Barbecued Spam Kebabs Are A Retro Cookout Hit Worth Revisiting
Salty, savory, weirdly addictive, and surprisingly fun to pop out of the can, Spam is an absolute icon of the American culinary scene. Love it or hate it, Spam has endured for over 80 years and carries a fascinating legacy. One thing that has fallen by the wayside over the last few decades is the barbecued Spam kebab, which had its heyday during the meat rationing period of World War Two. It was a playful and unexpected way to enjoy the canned spiced ham while incorporating the exotic flavors and excitement associated with kebabs.
Kebabs, sometimes spelled kabobs, date back thousands of years, as small pieces of meat cooked on a skewer. Shish kebab, specifically, is Turkish; shish comes from sis meaning skewer or sword, while kebap refers to roasted meat. Legend has it that Turkish soldiers used to marinate and grill meat on their swords, and that was where the practice started. Meat on flaming swords became a trendy dining spectacle in places like Chicago's Pump Room in the 1940s. It's no wonder that the home version, a barbecued shish kebab, would soon follow.

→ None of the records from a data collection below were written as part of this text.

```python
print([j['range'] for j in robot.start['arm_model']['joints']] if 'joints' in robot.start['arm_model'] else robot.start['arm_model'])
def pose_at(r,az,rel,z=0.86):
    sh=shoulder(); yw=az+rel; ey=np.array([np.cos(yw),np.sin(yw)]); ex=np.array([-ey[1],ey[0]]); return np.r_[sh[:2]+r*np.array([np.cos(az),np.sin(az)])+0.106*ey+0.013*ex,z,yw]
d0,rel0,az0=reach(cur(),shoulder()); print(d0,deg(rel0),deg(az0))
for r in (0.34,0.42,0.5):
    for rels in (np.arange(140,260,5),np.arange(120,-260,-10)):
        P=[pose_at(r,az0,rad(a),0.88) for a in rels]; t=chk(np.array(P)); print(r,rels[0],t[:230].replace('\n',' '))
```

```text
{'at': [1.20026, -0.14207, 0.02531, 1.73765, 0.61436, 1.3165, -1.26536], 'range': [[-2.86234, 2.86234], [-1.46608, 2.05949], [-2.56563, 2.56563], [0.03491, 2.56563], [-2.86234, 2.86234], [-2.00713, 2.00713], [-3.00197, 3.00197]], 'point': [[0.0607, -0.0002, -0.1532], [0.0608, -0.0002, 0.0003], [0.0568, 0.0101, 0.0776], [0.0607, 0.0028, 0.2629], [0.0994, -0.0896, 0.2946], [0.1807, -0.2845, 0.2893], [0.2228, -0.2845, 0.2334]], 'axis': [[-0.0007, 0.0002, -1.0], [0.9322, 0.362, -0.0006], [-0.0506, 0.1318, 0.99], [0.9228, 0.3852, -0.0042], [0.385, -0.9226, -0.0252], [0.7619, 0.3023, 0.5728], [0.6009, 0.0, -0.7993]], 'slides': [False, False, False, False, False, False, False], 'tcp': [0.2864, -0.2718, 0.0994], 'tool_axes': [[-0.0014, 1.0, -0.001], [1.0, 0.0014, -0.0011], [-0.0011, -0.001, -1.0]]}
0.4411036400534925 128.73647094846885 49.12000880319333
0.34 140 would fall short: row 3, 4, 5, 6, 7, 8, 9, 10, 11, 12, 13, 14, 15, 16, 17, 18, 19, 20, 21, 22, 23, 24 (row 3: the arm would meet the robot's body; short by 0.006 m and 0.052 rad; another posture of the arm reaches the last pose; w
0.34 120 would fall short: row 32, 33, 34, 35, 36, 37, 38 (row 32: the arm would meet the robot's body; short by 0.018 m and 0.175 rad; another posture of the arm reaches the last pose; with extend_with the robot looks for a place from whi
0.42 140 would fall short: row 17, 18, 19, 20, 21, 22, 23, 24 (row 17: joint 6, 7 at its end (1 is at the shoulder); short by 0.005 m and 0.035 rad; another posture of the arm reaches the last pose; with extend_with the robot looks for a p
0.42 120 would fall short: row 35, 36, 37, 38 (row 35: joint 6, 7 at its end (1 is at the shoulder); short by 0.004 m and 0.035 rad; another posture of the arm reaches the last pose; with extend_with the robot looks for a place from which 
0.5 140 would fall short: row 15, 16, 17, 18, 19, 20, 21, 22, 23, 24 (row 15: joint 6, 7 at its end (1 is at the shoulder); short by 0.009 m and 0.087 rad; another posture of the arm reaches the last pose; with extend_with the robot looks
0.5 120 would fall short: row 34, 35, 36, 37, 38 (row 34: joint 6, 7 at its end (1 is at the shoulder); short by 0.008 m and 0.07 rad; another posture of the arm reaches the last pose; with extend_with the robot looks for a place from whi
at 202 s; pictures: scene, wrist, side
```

Spam was introduced to the market in 1937, and Word War II meat rationing provided a major boost for the product. Not only was it big in the United States, but it became part of the war effort, with soldiers around the globe eating it in the field. Spam lent itself well to kebabs, which at the time featured what were considered exotic flavors, including pineapple, which had also become available throughout America around the same time.
Put another Spam on the barbie
Kebabs became a retro culinary trend, much like savory gelatin molds or fondue. We have plenty of kebab tips for making them if they're new to you. Spam's official website leans heavily into the retro vibe of Spam kebabs and offers a few recipes. These feature staples like pineapple chunks, onion pieces, and a pineapple glaze. If you're a fan of the fried pink meat with your breakfast, a particular one of Spam's many flavors, or just want to experiment with cooking Spam, this is a great way to do it. Just remember that Spam is a very salty meat, so a bright sweet contrast really helps. That's why pineapple is so prominent in older recipes. However, sharp ingredients like onion and pepper also work, which are kebab staples.
Other good pairings for Spam include tangy sweet sauces. Think teriyaki, sweet chili, or mango chutney. Fresh elements like cherry tomato, squash, or even poblano peppers contrast the canned meat's rich fattiness. For more bite, you could try cubes of halloumi, sweet red onion, and a spicy, sriracha-based sauce. Anything that pairs well with pork can also be used in Spam kebabs.
Whether you call them kabobs, kebabs, or kebaps, making them with Spam can be a fun way to recapture a long-forgotten backyard barbecue atmosphere. It's also an easy way to experiment with flavors without breaking the bank.